My heart twisted even as some of the discomfort lessened. “How…how did you survive what you did?”
“I don’t think you’ll like the answer,” he said after a moment, looking away. “I promised myself that when I escaped, I would eventually watch the life seep from the soulless eyes of Queen Ileana and King Jalara.” He dropped his hand. “That’s how I survived.”
I swallowed at the utter coldness of his tone. “Revenge, then.” When he nodded, I wasn’t sure how I was supposed to feel about what he’d said. Was I supposed to think poorly of him? I still didn’t know how to reconcile what he’d told me about the Queen and what I knew, what I’d seen.
“How did you survive, Poppy?” His gaze swept back to mine, lashes lowered halfway. “How have you not let the night of the Craven attack make you afraid of everything? Because you are fearless, whether it be facing a swarm of Craven, staring into the eyes of a wolven, or when you push back at me, even knowing what I am.”
His question caught me off guard, as did the knowledge that he saw me as fearless. “I…it’s not that I’m without fear. I do fear things.”
Interest sparked in his golden eyes. “I don’t believe that.”
There was no way I’d admit to him that I feared myself more than I could ever fear a Craven, wolven, or even him. “I survived because I refused to ever be helpless again. That kept me from caving to the fear. That’s what helped me push through the pain of training with Vikter—the aches and bruises.” I thought of the brand on Casteel’s thigh, the pain he must have endured for something like that to scar when he healed so easily. “I can understand how the need for revenge helped you survive.”
His head tilted as his lashes lifted, revealing his bright, intense gaze. “Is that how you’re surviving right now? Picturing all the ways you will kill me?”

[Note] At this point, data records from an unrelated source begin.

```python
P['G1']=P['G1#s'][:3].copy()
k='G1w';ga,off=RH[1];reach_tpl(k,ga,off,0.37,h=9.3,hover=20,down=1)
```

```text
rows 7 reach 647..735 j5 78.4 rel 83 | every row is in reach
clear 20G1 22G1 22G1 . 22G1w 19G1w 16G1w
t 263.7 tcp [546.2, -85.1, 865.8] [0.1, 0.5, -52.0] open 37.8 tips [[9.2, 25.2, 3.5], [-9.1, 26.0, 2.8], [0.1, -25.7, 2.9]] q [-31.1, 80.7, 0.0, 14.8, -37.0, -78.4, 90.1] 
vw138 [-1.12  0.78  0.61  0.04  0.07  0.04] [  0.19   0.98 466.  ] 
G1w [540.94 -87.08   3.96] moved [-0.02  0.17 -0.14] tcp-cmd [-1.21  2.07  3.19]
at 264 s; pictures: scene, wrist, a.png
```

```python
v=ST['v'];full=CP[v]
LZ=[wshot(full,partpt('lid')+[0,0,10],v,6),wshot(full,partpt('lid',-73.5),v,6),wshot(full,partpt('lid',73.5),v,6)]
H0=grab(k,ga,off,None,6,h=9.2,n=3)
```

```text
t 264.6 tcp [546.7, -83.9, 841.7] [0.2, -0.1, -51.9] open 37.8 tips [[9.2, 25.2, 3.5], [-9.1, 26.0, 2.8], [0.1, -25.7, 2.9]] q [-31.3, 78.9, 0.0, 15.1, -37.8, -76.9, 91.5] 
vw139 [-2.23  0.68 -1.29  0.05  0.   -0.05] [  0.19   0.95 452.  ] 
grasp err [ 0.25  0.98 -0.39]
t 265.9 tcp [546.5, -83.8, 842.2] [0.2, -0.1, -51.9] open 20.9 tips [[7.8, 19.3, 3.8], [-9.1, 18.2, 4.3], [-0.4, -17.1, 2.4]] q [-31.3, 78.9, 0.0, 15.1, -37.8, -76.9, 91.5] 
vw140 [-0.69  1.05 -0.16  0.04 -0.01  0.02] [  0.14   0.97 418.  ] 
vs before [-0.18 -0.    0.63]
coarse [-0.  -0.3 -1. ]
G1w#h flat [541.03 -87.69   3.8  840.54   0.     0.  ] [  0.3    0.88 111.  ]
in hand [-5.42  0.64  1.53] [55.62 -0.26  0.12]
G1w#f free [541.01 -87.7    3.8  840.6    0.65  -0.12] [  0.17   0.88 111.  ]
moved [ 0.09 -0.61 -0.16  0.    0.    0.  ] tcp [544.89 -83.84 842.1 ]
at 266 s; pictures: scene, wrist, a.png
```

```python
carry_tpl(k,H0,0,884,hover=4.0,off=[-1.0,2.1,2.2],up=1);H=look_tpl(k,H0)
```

No. I wasn’t thinking that at all. Maybe I should be, but I wasn’t.
Slipping out of his embrace, I scooted over to my side of the bed. “I guess you’ll just have to wait and find out.”
A half-grin appeared, revealing the dimple in his right cheek. Too soon, it faded. “Do you remember anything from the nightmare?”
“I’m really trying not to think about it,” I admitted, tugging the heavy blanket up to my chest.